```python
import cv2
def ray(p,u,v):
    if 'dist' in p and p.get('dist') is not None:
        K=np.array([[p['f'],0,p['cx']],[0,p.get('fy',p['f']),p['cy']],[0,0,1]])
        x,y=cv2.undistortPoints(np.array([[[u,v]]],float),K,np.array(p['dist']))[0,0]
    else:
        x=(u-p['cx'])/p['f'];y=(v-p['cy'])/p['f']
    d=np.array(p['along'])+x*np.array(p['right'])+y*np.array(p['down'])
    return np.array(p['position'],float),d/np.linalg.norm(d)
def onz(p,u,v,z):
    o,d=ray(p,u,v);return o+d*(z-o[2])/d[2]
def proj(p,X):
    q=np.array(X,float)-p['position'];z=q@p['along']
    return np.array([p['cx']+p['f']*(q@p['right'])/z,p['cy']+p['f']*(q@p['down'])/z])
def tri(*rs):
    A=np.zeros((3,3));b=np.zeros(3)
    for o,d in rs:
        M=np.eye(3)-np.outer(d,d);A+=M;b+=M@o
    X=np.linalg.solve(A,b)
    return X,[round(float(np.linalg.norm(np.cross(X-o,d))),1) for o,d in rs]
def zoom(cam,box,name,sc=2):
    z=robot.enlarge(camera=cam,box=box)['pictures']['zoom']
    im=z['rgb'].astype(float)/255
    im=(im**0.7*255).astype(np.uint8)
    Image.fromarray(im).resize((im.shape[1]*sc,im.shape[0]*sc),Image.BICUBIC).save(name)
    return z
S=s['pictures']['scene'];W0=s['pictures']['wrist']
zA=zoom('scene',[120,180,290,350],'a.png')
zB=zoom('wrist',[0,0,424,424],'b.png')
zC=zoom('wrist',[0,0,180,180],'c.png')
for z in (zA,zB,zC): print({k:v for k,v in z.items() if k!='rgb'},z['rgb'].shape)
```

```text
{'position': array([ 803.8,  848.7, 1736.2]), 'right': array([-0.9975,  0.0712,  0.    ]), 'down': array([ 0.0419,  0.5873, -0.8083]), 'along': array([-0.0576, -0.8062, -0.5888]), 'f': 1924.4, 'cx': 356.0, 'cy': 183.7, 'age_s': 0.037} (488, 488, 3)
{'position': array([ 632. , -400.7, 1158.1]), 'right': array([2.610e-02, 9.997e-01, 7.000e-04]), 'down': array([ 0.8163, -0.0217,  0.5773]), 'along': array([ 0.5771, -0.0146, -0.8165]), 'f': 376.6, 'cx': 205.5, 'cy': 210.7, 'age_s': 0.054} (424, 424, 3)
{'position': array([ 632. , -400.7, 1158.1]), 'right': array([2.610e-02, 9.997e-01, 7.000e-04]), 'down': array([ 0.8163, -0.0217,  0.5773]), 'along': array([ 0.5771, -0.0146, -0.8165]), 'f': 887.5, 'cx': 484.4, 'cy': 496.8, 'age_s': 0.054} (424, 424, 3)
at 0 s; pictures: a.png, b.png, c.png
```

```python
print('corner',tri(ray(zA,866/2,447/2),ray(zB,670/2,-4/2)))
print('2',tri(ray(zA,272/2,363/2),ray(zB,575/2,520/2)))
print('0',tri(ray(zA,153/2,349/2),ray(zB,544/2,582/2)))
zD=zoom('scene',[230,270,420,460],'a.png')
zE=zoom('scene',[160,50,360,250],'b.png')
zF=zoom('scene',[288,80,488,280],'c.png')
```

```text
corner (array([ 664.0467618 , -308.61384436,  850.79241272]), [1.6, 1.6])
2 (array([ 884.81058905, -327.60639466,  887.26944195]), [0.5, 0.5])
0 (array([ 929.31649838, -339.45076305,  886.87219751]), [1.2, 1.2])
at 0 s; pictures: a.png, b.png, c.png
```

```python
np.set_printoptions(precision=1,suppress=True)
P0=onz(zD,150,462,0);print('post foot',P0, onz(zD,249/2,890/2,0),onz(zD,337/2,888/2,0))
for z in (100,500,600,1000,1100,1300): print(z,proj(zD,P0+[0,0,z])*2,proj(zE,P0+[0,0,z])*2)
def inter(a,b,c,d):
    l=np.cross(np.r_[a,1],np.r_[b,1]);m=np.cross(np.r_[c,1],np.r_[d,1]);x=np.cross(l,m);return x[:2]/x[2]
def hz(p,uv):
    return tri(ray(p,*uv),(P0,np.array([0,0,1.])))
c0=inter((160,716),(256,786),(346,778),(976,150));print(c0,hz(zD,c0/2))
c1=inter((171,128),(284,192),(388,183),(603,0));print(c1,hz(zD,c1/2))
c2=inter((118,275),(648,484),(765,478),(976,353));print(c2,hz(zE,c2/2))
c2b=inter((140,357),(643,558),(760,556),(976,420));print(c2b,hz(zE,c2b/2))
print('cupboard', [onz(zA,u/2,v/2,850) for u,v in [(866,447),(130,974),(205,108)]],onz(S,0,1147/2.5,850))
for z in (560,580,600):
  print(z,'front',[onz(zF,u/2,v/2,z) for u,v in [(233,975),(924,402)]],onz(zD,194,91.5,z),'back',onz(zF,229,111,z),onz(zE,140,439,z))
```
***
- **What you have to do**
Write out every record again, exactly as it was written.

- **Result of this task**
```python
import cv2
def ray(p,u,v):
    if 'dist' in p and p.get('dist') is not None:
        K=np.array([[p['f'],0,p['cx']],[0,p.get('fy',p['f']),p['cy']],[0,0,1]])
        x,y=cv2.undistortPoints(np.array([[[u,v]]],float),K,np.array(p['dist']))[0,0]
    else:
        x=(u-p['cx'])/p['f'];y=(v-p['cy'])/p['f']
    d=np.array(p['along'])+x*np.array(p['right'])+y*np.array(p['down'])
    return np.array(p['position'],float),d/np.linalg.norm(d)
def onz(p,u,v,z):
    o,d=ray(p,u,v);return o+d*(z-o[2])/d[2]
def proj(p,X):
    q=np.array(X,float)-p['position'];z=q@p['along']
    return np.array([p['cx']+p['f']*(q@p['right'])/z,p['cy']+p['f']*(q@p['down'])/z])
def tri(*rs):
    A=np.zeros((3,3));b=np.zeros(3)
    for o,d in rs:
        M=np.eye(3)-np.outer(d,d);A+=M;b+=M@o
    X=np.linalg.solve(A,b)
    return X,[round(float(np.linalg.norm(np.cross(X-o,d))),1) for o,d in rs]
def zoom(cam,box,name,sc=2):
    z=robot.enlarge(camera=cam,box=box)['pictures']['zoom']
    im=z['rgb'].astype(float)/255
    im=(im**0.7*255).astype(np.uint8)
    Image.fromarray(im).resize((im.shape[1]*sc,im.shape[0]*sc),Image.BICUBIC).save(name)
    return z
S=s['pictures']['scene'];W0=s['pictures']['wrist']
zA=zoom('scene',[120,180,290,350],'a.png')
zB=zoom('wrist',[0,0,424,424],'b.png')
zC=zoom('wrist',[0,0,180,180],'c.png')
for z in (zA,zB,zC): print({k:v for k,v in z.items() if k!='rgb'},z['rgb'].shape)
```

```text
{'position': array([ 803.8,  848.7, 1736.2]), 'right': array([-0.9975,  0.0712,  0.    ]), 'down': array([ 0.0419,  0.5873, -0.8083]), 'along': array([-0.0576, -0.8062, -0.5888]), 'f': 1924.4, 'cx': 356.0, 'cy': 183.7, 'age_s': 0.037} (488, 488, 3)
{'position': array([ 632. , -400.7, 1158.1]), 'right': array([2.610e-02, 9.997e-01, 7.000e-04]), 'down': array([ 0.8163, -0.0217,  0.5773]), 'along': array([ 0.5771, -0.0146, -0.8165]), 'f': 376.6, 'cx': 205.5, 'cy': 210.7, 'age_s': 0.054} (424, 424, 3)
{'position': array([ 632. , -400.7, 1158.1]), 'right': array([2.610e-02, 9.997e-01, 7.000e-04]), 'down': array([ 0.8163, -0.0217,  0.5773]), 'along': array([ 0.5771, -0.0146, -0.8165]), 'f': 887.5, 'cx': 484.4, 'cy': 496.8, 'age_s': 0.054} (424, 424, 3)
at 0 s; pictures: a.png, b.png, c.png
```

```python
print('corner',tri(ray(zA,866/2,447/2),ray(zB,670/2,-4/2)))
print('2',tri(ray(zA,272/2,363/2),ray(zB,575/2,520/2)))
print('0',tri(ray(zA,153/2,349/2),ray(zB,544/2,582/2)))
zD=zoom('scene',[230,270,420,460],'a.png')
zE=zoom('scene',[160,50,360,250],'b.png')
zF=zoom('scene',[288,80,488,280],'c.png')
```

```text
corner (array([ 664.0467618 , -308.61384436,  850.79241272]), [1.6, 1.6])
2 (array([ 884.81058905, -327.60639466,  887.26944195]), [0.5, 0.5])
0 (array([ 929.31649838, -339.45076305,  886.87219751]), [1.2, 1.2])
at 0 s; pictures: a.png, b.png, c.png
```

```python
np.set_printoptions(precision=1,suppress=True)
P0=onz(zD,150,462,0);print('post foot',P0, onz(zD,249/2,890/2,0),onz(zD,337/2,888/2,0))
for z in (100,500,600,1000,1100,1300): print(z,proj(zD,P0+[0,0,z])*2,proj(zE,P0+[0,0,z])*2)
def inter(a,b,c,d):
    l=np.cross(np.r_[a,1],np.r_[b,1]);m=np.cross(np.r_[c,1],np.r_[d,1]);x=np.cross(l,m);return x[:2]/x[2]
def hz(p,uv):
    return tri(ray(p,*uv),(P0,np.array([0,0,1.])))
c0=inter((160,716),(256,786),(346,778),(976,150));print(c0,hz(zD,c0/2))
c1=inter((171,128),(284,192),(388,183),(603,0));print(c1,hz(zD,c1/2))
c2=inter((118,275),(648,484),(765,478),(976,353));print(c2,hz(zE,c2/2))
c2b=inter((140,357),(643,558),(760,556),(976,420));print(c2b,hz(zE,c2b/2))
print('cupboard', [onz(zA,u/2,v/2,850) for u,v in [(866,447),(130,974),(205,108)]],onz(S,0,1147/2.5,850))
for z in (560,580,600):
  print(z,'front',[onz(zF,u/2,v/2,z) for u,v in [(233,975),(924,402)]],onz(zD,194,91.5,z),'back',onz(zF,229,111,z),onz(zE,140,439,z))
```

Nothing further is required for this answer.